The tangent is given by the row (iv) in column-2. By using the value of ${{a}^{2}}$ in the tangent equation, we get
$\begin{align}
  & y=mx+\sqrt{\dfrac{12}{5}{{m}^{2}}+1} \\
 & mx-y+\sqrt{\dfrac{12}{5}{{m}^{2}}+1}=0 \\
\end{align}$
The tangent equation given in the question is $\sqrt{3}x+2y-4=0$. Using the similar lines concept, we can write that
$\dfrac{m}{\sqrt{3}}=\dfrac{-1}{2}=\dfrac{\sqrt{\dfrac{12}{5}{{m}^{2}}+1}}{-4}$
$\begin{align}
  & \dfrac{m}{\sqrt{3}}=\dfrac{-1}{2} \\
 & m=\dfrac{-\sqrt{3}}{2} \\
\end{align}$
Using this, we get
$\begin{align}
  & \dfrac{-1}{2}=\dfrac{-1}{2}=\dfrac{\sqrt{\dfrac{12}{5}\times \dfrac{3}{4}+1}}{-4} \\
 & \dfrac{-1}{2}=\dfrac{-1}{2}=\dfrac{\sqrt{\dfrac{36+20}{20}}}{-4} \\
 & \dfrac{-1}{2}=\dfrac{-1}{2}=\dfrac{-\sqrt{14}}{2\sqrt{20}} \\
\end{align}$
By the fourth option, we did not get the correct inequality, which is why this is not the correct answer.
Let us consider option-B.
Let us consider the curve II in the column-1
${{x}^{2}}+{{a}^{2}}{{y}^{2}}={{a}^{2}}$. Substituting $A\left( \sqrt{3},\dfrac{1}{2} \right)$ in this equation, we get
$\begin{align}
  & {{\left( \sqrt{3} \right)}^{2}}+{{a}^{2}}{{\left( \dfrac{1}{2} \right)}^{2}}={{a}^{2}} \\
 & 3+\dfrac{{{a}^{2}}}{4}={{a}^{2}} \\
 & 3=\dfrac{3}{4}{{a}^{2}} \\
 & {{a}^{2}}=4 \\
\end{align}$
The tangent is given by the row (iv) in column-2. By using the value of ${{a}^{2}}$ in the tangent equation, we get
$\begin{align}
  & y=mx+\sqrt{4{{m}^{2}}+1} \\
 & mx-y+\sqrt{4{{m}^{2}}+1}=0 \\
\end{align}$
The tangent equation given in the question is $\sqrt{3}x+2y-4=0$. Using the similar lines concept, we can write that
$\dfrac{m}{\sqrt{3}}=\dfrac{-1}{2}=\dfrac{\sqrt{4{{m}^{2}}+1}}{-4}$
$\begin{align}
  & \dfrac{m}{\sqrt{3}}=\dfrac{-1}{2} \\
 & m=\dfrac{-\sqrt{3}}{2} \\
\end{align}$
Using this, we get
$\begin{align}
  & \dfrac{-1}{2}=\dfrac{-1}{2}=\dfrac{\sqrt{4\times \dfrac{3}{4}+1}}{-4} \\
 & \dfrac{-1}{2}=\dfrac{-1}{2}=\dfrac{\sqrt{4}}{-4} \\
 & \dfrac{-1}{2}=\dfrac{-1}{2}=\dfrac{2}{-4} \\
 & \dfrac{-1}{2}=\dfrac{-1}{2}=\dfrac{-1}{2} \\
\end{align}$
So, we got the correct inequality with option-B.
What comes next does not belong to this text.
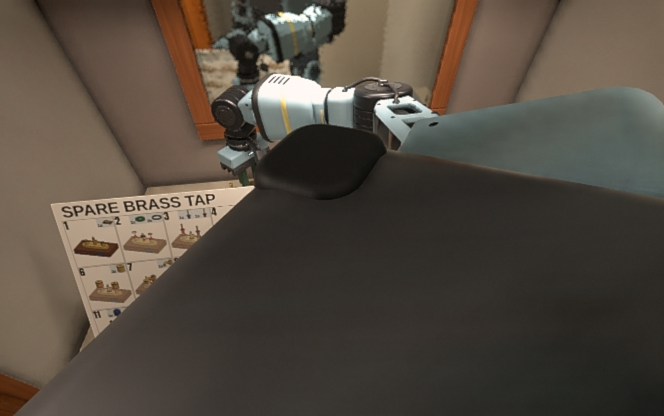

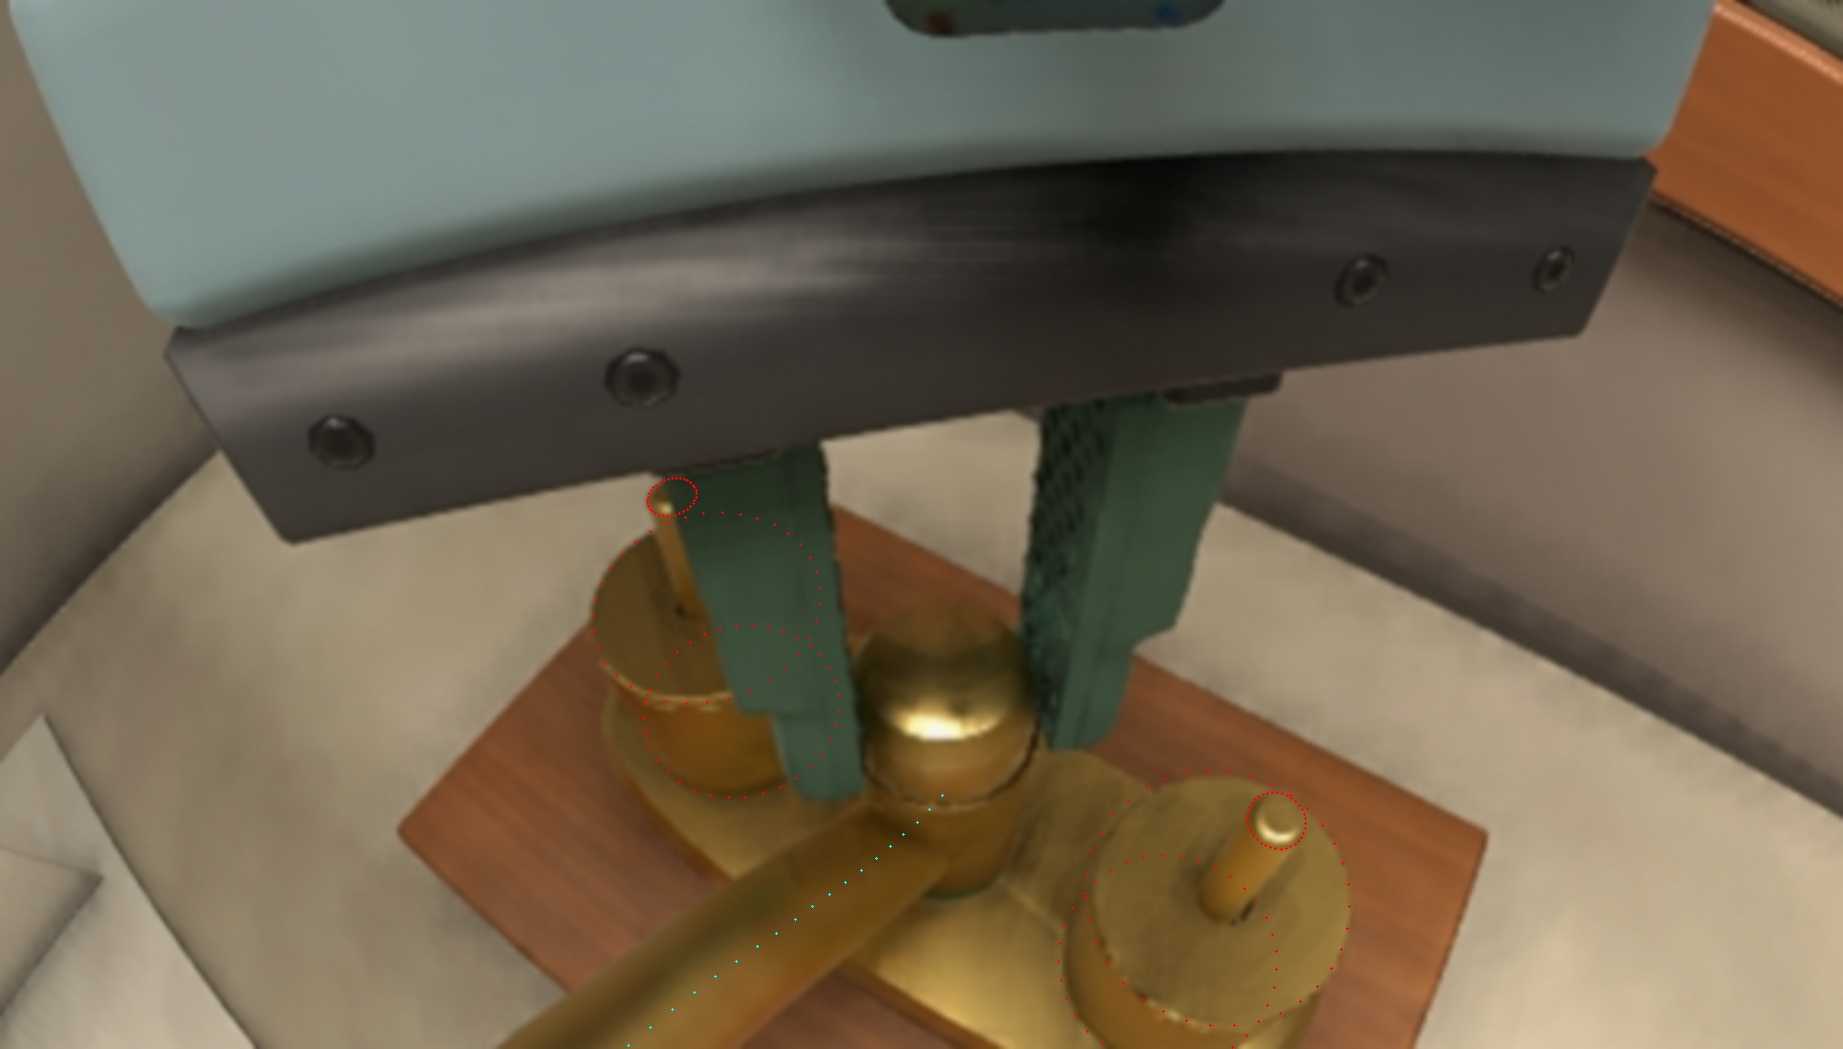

$\therefore $The correct combination for the given point and tangent is II,(iv), R. The answer is option-B.

Note:
Students try to solve the equation containing m which we got by substituting the point in the equation of tangent. For example, if we consider option-A, they try to solve for m in $mx-y+\sqrt{\dfrac{12}{5}{{m}^{2}}-1}=0$ by substituting the point. After getting the values of m, they try to use them in the column-3 to check. This procedure will lead to the answer but it is a process that involves more calculations. We will not use the tangent equation given in the question in this process. So, we should always think about a procedure with less few of calculations and we should use all the information given in the question.